On peut toutefois envisager l’hypothèse que la pilule de la moralité, sans annihiler la liberté de décision, renforcerait la disposition à se mettre à la place d’autrui, et donc le souci de l’autre dans le processus de décision. La pilule sauvegarderait alors la conscience morale et ses dilemmes, voire l’aiguiserait par accroissement de la tension entre égoïsme et altruisme. Mais elle échouerait alors vraisemblablement à faire disparaître le mal. Il est sans doute possible, par des moyens chimiques, de neutraliser l’agressivité et d’augmenter la capacité d’empathie. Mais le fait de se représenter clairement les souffrances et les besoins d’autrui, ou d’éprouver du bien-être à l’idée de venir en aide à autrui, n’empêche nullement de choisir froidement de privilégier, in fine, son intérêt personnel. C’est précisément la raison pour laquelle l’égoïsme, chez les humains, est une faute morale, et pas simplement un fait de nature.

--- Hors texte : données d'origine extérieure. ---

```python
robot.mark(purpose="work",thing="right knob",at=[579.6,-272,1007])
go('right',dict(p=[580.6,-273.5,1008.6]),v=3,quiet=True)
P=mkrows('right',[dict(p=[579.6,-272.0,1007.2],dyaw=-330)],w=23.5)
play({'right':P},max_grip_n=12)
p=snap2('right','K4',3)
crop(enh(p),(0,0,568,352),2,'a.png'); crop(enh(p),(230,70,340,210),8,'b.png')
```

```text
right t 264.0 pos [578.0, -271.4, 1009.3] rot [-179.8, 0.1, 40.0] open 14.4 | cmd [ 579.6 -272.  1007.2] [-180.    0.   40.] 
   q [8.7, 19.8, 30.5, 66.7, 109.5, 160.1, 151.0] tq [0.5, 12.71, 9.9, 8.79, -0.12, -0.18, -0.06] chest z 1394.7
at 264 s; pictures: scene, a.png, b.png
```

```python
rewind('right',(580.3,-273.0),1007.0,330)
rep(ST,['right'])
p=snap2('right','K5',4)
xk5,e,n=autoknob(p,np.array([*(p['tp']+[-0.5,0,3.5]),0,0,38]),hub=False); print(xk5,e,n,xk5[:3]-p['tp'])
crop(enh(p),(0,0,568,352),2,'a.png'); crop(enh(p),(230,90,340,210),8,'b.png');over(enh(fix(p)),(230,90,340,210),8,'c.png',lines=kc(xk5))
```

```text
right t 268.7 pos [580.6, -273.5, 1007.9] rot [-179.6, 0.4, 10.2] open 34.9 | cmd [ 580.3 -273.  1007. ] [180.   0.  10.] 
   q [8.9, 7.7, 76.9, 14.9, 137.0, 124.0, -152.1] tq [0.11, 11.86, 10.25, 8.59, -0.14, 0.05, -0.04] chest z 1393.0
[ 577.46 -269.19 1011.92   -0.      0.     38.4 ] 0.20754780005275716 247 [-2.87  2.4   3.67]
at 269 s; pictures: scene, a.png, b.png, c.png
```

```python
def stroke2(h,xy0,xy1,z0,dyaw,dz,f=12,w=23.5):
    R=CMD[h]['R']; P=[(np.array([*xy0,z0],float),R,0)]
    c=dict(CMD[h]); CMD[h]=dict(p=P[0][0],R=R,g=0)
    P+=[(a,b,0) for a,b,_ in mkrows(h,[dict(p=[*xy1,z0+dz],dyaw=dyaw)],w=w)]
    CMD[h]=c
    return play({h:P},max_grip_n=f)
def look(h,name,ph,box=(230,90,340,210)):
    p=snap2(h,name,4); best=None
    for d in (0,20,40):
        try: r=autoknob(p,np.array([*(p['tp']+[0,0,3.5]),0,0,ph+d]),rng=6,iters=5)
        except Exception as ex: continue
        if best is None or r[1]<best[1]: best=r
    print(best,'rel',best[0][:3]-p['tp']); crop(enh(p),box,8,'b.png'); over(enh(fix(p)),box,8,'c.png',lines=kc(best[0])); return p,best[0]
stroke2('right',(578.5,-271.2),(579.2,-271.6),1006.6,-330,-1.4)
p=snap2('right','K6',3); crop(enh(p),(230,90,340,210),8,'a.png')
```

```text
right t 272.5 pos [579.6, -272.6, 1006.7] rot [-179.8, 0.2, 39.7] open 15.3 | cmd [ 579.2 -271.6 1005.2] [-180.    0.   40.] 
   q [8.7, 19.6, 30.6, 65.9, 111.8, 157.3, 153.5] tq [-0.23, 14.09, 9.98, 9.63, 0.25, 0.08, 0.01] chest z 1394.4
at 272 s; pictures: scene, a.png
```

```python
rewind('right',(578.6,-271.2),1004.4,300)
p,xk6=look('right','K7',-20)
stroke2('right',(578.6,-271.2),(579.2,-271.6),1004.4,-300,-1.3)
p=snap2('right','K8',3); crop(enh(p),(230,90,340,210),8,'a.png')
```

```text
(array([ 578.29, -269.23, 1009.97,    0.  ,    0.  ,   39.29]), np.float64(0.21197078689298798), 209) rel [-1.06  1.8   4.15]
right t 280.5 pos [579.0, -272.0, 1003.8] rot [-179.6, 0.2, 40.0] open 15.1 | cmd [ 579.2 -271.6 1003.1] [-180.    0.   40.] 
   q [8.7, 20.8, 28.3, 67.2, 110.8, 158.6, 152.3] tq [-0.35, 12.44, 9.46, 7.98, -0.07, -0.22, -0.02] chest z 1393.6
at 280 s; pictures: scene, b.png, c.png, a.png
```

L’erreur de la neuroéthique consiste à ne pas voir que la présence du mal est une conséquence de la capacité d’empathie, non de son absence. Le sadique n’éprouverait aucun plaisir s’il ne pouvait percevoir la souffrance qu’il inflige à sa victime. Et pas de crime passionnel possible sans la faculté d’imaginer jusqu’à obsession les sentiments et les plaisirs de celui ou celle que l’on voudrait tenir attaché(e) ! Il est à craindre que la haine, qui se nourrit de l’intersubjectivité, ne soit malheureusement le propre de l’homme. Il faudrait, pour l’éradiquer, une pilule qui diminue la capacité d’empathie jusqu’à faire de l’être humain un animal comme les autres. Mais une telle « pilule de la moralité » serait, à l’évidence, parfaitement immorale.